With van der Schyff behind the kit, and without Jeffery, The Flying Deer steers closer to improv (if a flying deer can be said to steer anywhere at all, and, more importantly if any meaningful distinction can be made in Delius' music between improv and jazz, which I rather doubt). Van der Schyff, though not at all averse to swinging his ass off, is a more timbre-oriented percussionist, and his bowed cymbals and Lovensesque splatters (though perhaps one should namecheck Michael Vatcher, whose kit van der Schyff was borrowing on this occasion) spur Delius on to explore another aspect of his armoury, a vast repertoire of clicks and breathy flutters more associated with European free music.

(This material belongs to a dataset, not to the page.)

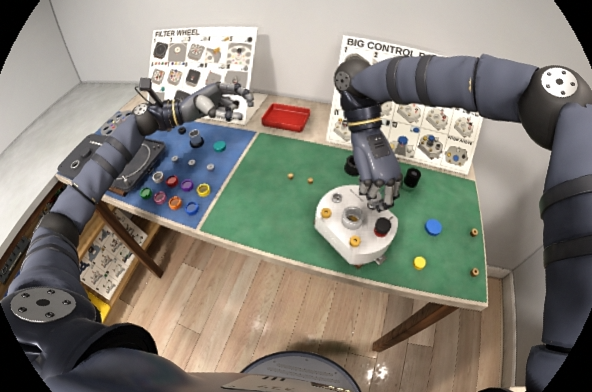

The same phenomenal energy is there throughout, though, and de Joode gives his bass as much muscle with the bow as without it. Both this and Apa Ini are thrilling sets, well worth the asking price. Just make sure you go to the right Delius bin in your local record store. —DW
psi
THE ___ WHO HAD BEGUN HIS CAREER AS A USEFUL ___ OF THE ___ COURT LATER BECAME THE ___ OF ___ AND THE ___ OF ___.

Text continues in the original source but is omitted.